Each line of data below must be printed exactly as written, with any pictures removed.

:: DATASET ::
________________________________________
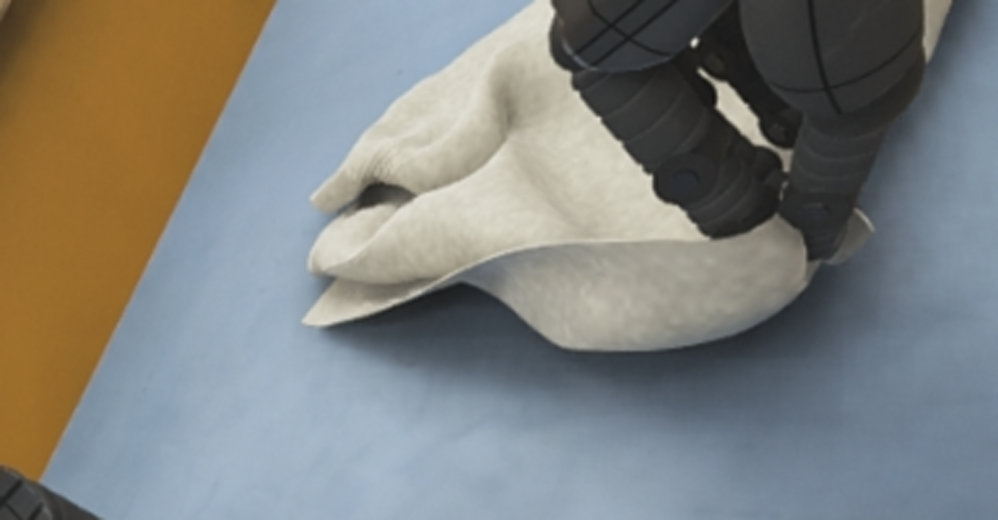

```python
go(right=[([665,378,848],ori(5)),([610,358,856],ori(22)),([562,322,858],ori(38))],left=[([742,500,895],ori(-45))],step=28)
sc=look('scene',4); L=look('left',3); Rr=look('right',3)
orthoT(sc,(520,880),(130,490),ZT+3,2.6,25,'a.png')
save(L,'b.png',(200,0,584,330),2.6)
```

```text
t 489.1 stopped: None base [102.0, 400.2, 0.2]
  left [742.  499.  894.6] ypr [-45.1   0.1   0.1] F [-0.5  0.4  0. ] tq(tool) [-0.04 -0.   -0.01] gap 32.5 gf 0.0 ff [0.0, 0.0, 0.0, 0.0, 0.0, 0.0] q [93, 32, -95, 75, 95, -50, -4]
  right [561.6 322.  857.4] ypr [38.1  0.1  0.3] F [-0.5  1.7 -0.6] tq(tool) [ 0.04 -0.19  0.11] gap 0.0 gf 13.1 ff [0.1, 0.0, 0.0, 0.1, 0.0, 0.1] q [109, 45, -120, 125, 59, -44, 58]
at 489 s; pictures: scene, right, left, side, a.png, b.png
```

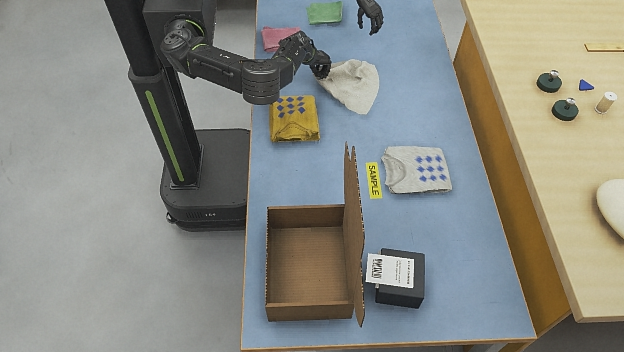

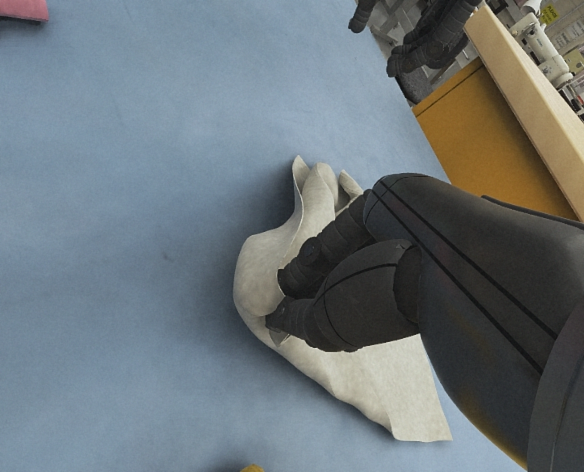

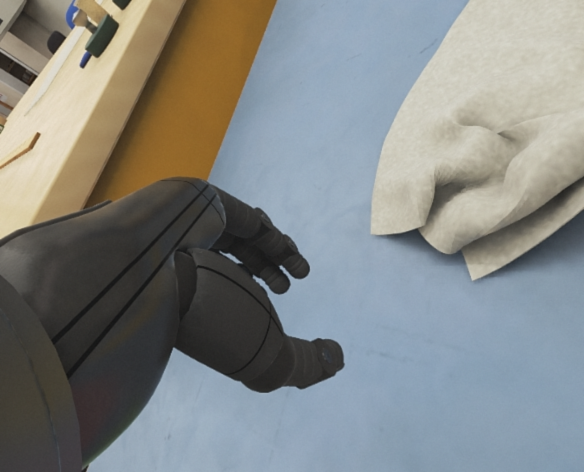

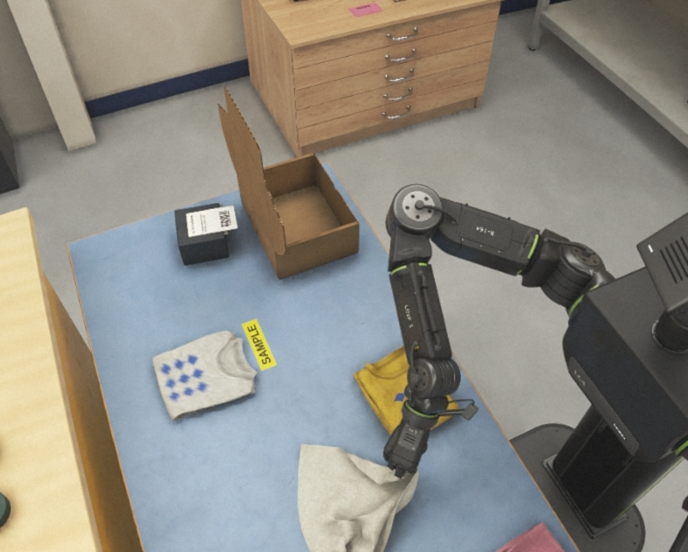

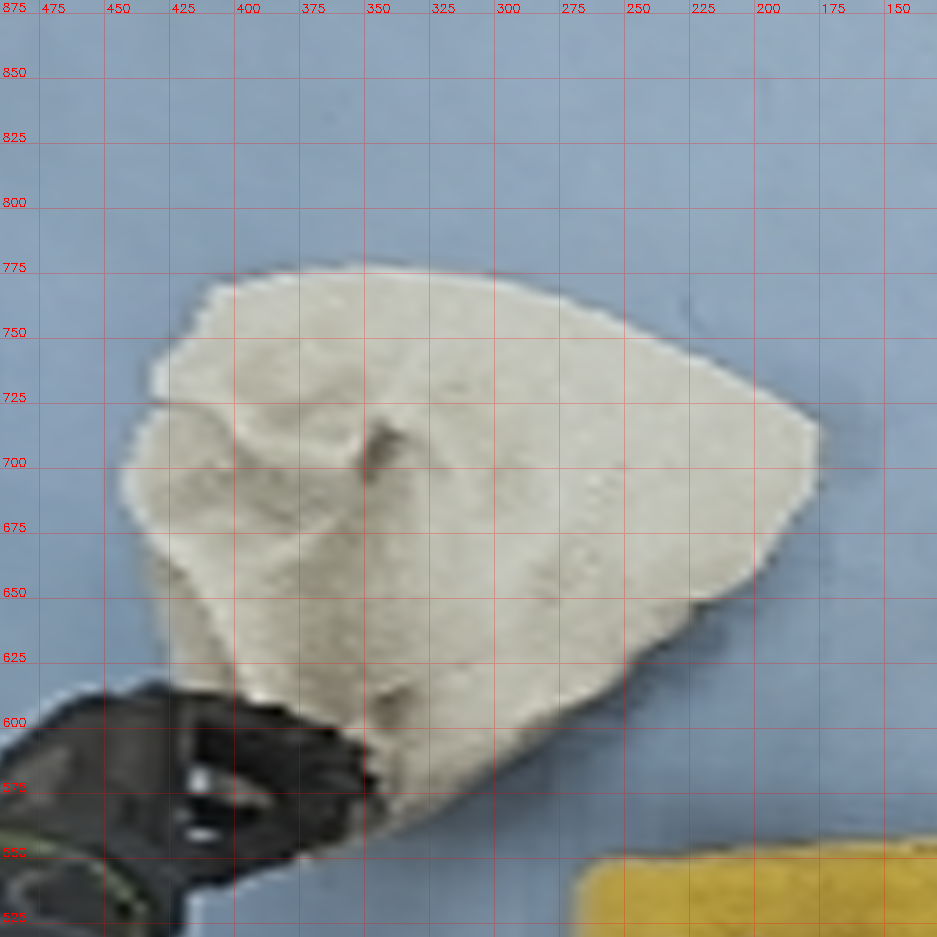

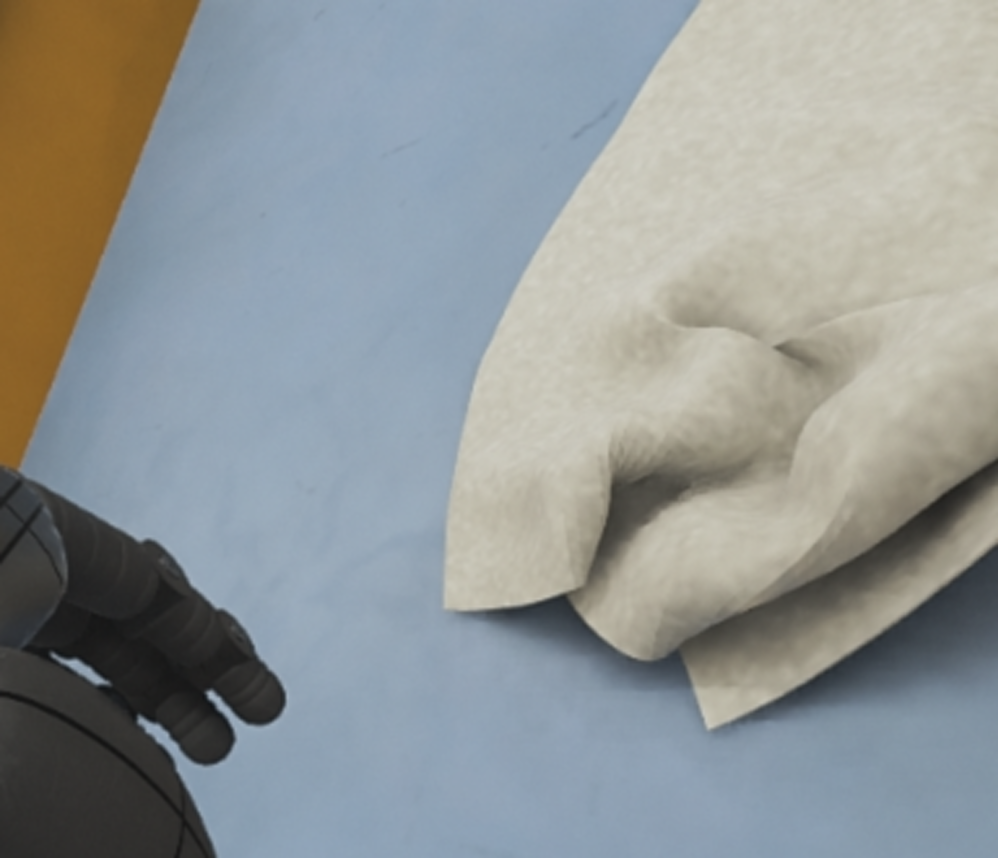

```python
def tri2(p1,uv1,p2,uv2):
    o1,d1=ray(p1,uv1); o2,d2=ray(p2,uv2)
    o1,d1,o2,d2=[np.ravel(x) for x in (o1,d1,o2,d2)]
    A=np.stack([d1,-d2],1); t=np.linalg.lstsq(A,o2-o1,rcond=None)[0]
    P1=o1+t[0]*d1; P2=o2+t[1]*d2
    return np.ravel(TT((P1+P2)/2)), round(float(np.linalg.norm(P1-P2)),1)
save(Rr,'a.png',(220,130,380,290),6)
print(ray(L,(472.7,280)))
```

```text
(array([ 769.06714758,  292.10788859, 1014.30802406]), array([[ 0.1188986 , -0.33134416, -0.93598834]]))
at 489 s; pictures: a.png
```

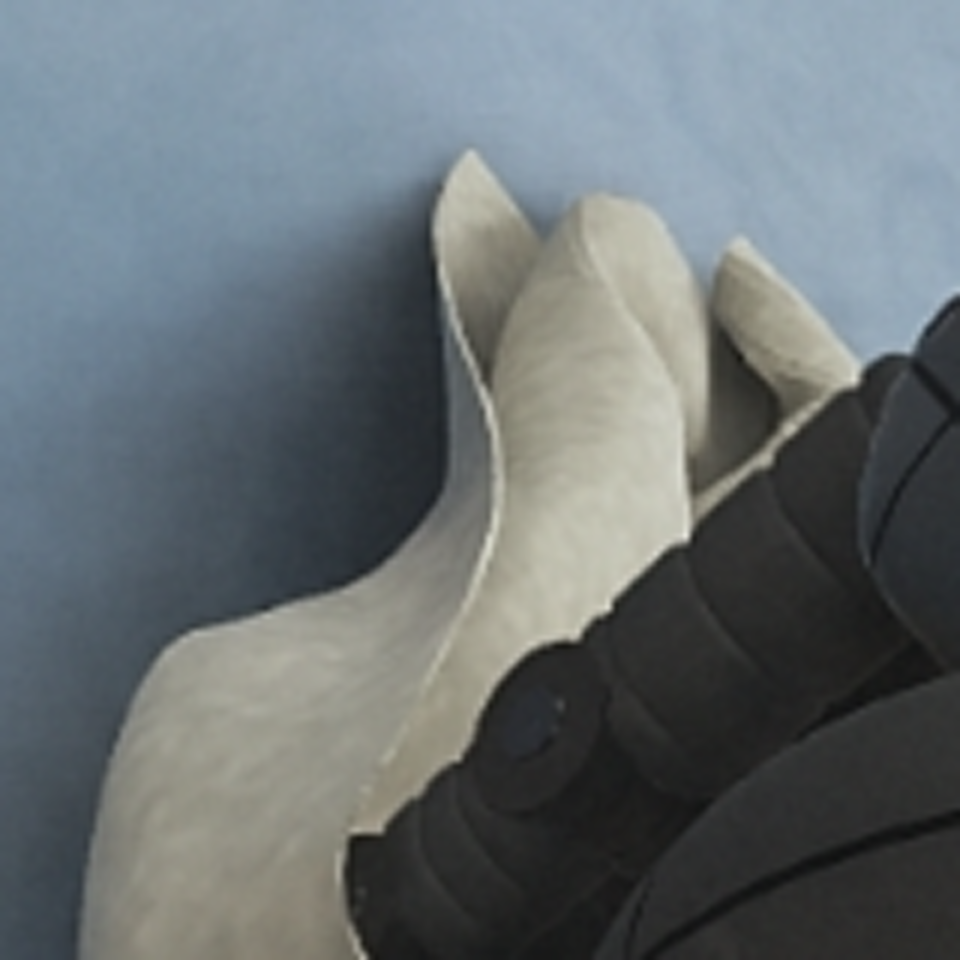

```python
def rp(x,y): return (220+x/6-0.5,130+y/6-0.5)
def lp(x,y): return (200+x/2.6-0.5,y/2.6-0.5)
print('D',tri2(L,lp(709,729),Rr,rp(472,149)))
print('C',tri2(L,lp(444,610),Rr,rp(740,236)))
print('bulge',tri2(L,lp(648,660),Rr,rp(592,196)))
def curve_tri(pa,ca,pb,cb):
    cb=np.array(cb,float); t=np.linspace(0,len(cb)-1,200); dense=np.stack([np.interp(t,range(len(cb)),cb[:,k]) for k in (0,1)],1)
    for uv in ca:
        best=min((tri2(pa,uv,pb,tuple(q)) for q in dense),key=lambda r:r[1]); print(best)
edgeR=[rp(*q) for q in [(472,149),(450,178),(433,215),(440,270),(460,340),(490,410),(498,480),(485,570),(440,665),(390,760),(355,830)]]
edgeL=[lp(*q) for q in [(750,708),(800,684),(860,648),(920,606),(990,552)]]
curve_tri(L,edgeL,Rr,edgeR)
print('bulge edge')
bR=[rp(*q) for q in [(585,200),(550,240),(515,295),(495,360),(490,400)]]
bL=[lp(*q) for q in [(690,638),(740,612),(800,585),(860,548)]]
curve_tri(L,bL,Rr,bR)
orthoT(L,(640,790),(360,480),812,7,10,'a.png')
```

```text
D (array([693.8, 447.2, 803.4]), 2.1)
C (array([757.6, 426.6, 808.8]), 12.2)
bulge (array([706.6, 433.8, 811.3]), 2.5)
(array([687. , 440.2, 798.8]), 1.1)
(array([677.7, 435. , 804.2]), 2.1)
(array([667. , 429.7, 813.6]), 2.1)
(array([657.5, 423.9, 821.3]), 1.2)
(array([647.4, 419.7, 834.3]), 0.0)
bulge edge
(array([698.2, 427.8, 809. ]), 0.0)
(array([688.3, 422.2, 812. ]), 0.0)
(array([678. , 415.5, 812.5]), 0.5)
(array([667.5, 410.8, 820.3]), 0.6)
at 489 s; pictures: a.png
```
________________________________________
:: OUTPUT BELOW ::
```python
go(right=[([665,378,848],ori(5)),([610,358,856],ori(22)),([562,322,858],ori(38))],left=[([742,500,895],ori(-45))],step=28)
sc=look('scene',4); L=look('left',3); Rr=look('right',3)
orthoT(sc,(520,880),(130,490),ZT+3,2.6,25,'a.png')
save(L,'b.png',(200,0,584,330),2.6)
```

```text
t 489.1 stopped: None base [102.0, 400.2, 0.2]
  left [742.  499.  894.6] ypr [-45.1   0.1   0.1] F [-0.5  0.4  0. ] tq(tool) [-0.04 -0.   -0.01] gap 32.5 gf 0.0 ff [0.0, 0.0, 0.0, 0.0, 0.0, 0.0] q [93, 32, -95, 75, 95, -50, -4]
  right [561.6 322.  857.4] ypr [38.1  0.1  0.3] F [-0.5  1.7 -0.6] tq(tool) [ 0.04 -0.19  0.11] gap 0.0 gf 13.1 ff [0.1, 0.0, 0.0, 0.1, 0.0, 0.1] q [109, 45, -120, 125, 59, -44, 58]
at 489 s; pictures: scene, right, left, side, a.png, b.png
```







```python
def tri2(p1,uv1,p2,uv2):
    o1,d1=ray(p1,uv1); o2,d2=ray(p2,uv2)
    o1,d1,o2,d2=[np.ravel(x) for x in (o1,d1,o2,d2)]
    A=np.stack([d1,-d2],1); t=np.linalg.lstsq(A,o2-o1,rcond=None)[0]
    P1=o1+t[0]*d1; P2=o2+t[1]*d2
    return np.ravel(TT((P1+P2)/2)), round(float(np.linalg.norm(P1-P2)),1)
save(Rr,'a.png',(220,130,380,290),6)
print(ray(L,(472.7,280)))
```

```text
(array([ 769.06714758,  292.10788859, 1014.30802406]), array([[ 0.1188986 , -0.33134416, -0.93598834]]))
at 489 s; pictures: a.png
```


```python
def rp(x,y): return (220+x/6-0.5,130+y/6-0.5)
def lp(x,y): return (200+x/2.6-0.5,y/2.6-0.5)
print('D',tri2(L,lp(709,729),Rr,rp(472,149)))
print('C',tri2(L,lp(444,610),Rr,rp(740,236)))
print('bulge',tri2(L,lp(648,660),Rr,rp(592,196)))
def curve_tri(pa,ca,pb,cb):
    cb=np.array(cb,float); t=np.linspace(0,len(cb)-1,200); dense=np.stack([np.interp(t,range(len(cb)),cb[:,k]) for k in (0,1)],1)
    for uv in ca:
        best=min((tri2(pa,uv,pb,tuple(q)) for q in dense),key=lambda r:r[1]); print(best)
edgeR=[rp(*q) for q in [(472,149),(450,178),(433,215),(440,270),(460,340),(490,410),(498,480),(485,570),(440,665),(390,760),(355,830)]]
edgeL=[lp(*q) for q in [(750,708),(800,684),(860,648),(920,606),(990,552)]]
curve_tri(L,edgeL,Rr,edgeR)
print('bulge edge')
bR=[rp(*q) for q in [(585,200),(550,240),(515,295),(495,360),(490,400)]]
bL=[lp(*q) for q in [(690,638),(740,612),(800,585),(860,548)]]
curve_tri(L,bL,Rr,bR)
orthoT(L,(640,790),(360,480),812,7,10,'a.png')
```

```text
D (array([693.8, 447.2, 803.4]), 2.1)
C (array([757.6, 426.6, 808.8]), 12.2)
bulge (array([706.6, 433.8, 811.3]), 2.5)
(array([687. , 440.2, 798.8]), 1.1)
(array([677.7, 435. , 804.2]), 2.1)
(array([667. , 429.7, 813.6]), 2.1)
(array([657.5, 423.9, 821.3]), 1.2)
(array([647.4, 419.7, 834.3]), 0.0)
bulge edge
(array([698.2, 427.8, 809. ]), 0.0)
(array([688.3, 422.2, 812. ]), 0.0)
(array([678. , 415.5, 812.5]), 0.5)
(array([667.5, 410.8, 820.3]), 0.6)
at 489 s; pictures: a.png
```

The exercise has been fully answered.